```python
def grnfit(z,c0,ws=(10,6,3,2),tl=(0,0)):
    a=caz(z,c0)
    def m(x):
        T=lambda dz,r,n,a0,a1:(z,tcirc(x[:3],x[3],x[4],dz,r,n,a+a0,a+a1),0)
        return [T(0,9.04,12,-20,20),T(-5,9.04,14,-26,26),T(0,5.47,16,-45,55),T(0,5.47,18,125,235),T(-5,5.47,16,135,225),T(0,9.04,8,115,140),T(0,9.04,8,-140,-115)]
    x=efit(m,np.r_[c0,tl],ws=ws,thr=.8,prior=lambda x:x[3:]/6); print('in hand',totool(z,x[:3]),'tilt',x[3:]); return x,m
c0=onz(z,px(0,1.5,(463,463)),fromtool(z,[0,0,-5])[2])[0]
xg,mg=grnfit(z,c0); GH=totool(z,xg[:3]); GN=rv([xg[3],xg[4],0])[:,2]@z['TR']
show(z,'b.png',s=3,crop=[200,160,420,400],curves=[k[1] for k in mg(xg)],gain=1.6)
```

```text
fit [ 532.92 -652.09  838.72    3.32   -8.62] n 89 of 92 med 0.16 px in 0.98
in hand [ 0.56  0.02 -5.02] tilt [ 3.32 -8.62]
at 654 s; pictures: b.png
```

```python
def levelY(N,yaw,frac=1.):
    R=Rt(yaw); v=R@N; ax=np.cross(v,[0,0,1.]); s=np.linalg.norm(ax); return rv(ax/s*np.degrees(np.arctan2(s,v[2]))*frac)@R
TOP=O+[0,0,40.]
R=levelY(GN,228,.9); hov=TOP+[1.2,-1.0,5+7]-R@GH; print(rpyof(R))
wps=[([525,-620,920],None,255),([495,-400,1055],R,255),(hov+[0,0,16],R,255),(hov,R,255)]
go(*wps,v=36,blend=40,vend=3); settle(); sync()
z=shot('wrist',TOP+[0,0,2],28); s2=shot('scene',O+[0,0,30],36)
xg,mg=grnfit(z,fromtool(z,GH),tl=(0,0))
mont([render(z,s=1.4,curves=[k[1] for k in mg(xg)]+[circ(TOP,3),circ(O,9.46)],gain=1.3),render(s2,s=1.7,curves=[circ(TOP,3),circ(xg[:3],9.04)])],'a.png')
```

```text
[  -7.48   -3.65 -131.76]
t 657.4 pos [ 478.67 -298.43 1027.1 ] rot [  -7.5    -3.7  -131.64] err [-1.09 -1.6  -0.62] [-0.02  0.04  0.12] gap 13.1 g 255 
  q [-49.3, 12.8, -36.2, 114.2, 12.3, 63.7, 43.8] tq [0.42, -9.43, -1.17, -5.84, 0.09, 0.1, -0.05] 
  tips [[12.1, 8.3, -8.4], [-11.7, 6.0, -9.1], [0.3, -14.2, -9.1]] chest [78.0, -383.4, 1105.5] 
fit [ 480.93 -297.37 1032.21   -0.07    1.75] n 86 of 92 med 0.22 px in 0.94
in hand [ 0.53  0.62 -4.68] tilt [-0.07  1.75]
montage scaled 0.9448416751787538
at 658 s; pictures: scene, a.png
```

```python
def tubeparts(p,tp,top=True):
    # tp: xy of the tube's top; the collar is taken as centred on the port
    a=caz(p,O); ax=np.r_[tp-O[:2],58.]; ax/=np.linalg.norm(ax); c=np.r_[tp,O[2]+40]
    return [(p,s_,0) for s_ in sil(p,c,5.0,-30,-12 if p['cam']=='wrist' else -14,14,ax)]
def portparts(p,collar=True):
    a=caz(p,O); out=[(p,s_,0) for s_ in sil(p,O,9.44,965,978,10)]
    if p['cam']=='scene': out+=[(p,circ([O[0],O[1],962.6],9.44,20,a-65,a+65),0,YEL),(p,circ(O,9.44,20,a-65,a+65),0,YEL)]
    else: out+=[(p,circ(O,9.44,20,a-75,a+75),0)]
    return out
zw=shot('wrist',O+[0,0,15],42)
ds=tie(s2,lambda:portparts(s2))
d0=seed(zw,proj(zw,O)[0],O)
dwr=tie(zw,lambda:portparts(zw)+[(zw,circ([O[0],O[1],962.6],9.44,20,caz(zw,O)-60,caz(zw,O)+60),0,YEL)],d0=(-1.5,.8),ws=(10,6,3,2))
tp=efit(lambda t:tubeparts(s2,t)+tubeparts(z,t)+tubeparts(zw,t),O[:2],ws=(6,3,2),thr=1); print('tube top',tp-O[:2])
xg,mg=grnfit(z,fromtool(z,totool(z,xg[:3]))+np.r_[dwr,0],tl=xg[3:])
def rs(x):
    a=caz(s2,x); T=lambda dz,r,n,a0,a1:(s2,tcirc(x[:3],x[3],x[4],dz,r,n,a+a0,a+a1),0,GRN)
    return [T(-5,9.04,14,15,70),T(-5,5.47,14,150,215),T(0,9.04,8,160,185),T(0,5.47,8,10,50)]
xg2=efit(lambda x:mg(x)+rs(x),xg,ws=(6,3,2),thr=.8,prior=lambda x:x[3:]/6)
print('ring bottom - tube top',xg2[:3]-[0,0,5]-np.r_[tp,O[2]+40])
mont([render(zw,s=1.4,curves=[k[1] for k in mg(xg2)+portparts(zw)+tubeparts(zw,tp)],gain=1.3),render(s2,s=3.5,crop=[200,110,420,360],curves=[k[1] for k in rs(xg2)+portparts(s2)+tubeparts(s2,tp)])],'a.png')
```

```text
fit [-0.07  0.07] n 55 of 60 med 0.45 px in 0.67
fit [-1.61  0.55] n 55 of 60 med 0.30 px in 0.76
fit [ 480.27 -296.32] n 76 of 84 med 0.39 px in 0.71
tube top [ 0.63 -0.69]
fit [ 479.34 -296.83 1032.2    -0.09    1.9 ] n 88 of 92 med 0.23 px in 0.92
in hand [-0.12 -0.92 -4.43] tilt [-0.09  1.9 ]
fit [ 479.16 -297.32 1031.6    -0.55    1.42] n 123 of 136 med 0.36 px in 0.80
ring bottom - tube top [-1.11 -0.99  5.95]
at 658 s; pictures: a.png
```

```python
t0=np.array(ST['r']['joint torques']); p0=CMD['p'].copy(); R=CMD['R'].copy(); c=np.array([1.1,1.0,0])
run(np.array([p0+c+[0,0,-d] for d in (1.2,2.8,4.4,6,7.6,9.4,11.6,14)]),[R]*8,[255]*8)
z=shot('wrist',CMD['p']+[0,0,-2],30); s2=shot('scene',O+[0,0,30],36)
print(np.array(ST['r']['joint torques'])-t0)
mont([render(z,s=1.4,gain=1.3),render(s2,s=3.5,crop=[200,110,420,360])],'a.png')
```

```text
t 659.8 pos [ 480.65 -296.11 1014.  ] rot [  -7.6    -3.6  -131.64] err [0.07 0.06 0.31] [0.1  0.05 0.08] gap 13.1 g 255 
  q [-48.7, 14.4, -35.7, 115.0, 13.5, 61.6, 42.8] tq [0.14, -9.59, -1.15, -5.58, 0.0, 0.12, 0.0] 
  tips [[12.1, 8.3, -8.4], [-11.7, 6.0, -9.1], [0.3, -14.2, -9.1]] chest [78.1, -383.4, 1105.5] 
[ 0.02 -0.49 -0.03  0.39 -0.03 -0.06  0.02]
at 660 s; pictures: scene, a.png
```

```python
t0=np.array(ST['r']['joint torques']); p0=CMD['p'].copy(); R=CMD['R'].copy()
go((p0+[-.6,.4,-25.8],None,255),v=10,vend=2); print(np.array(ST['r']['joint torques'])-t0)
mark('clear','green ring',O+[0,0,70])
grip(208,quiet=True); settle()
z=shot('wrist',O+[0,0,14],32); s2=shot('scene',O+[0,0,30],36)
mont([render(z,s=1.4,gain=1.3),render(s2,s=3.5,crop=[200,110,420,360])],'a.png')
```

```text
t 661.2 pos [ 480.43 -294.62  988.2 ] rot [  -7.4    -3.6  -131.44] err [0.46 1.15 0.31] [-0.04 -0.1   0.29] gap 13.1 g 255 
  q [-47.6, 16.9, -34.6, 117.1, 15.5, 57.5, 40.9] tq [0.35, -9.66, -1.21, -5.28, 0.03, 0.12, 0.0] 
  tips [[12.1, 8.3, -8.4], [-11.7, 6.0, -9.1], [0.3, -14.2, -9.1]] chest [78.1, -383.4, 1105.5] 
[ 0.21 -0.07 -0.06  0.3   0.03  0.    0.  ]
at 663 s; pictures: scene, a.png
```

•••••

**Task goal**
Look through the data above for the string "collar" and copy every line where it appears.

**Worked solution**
    # tp: xy of the tube's top; the collar is taken as centred on the port
def portparts(p,collar=True):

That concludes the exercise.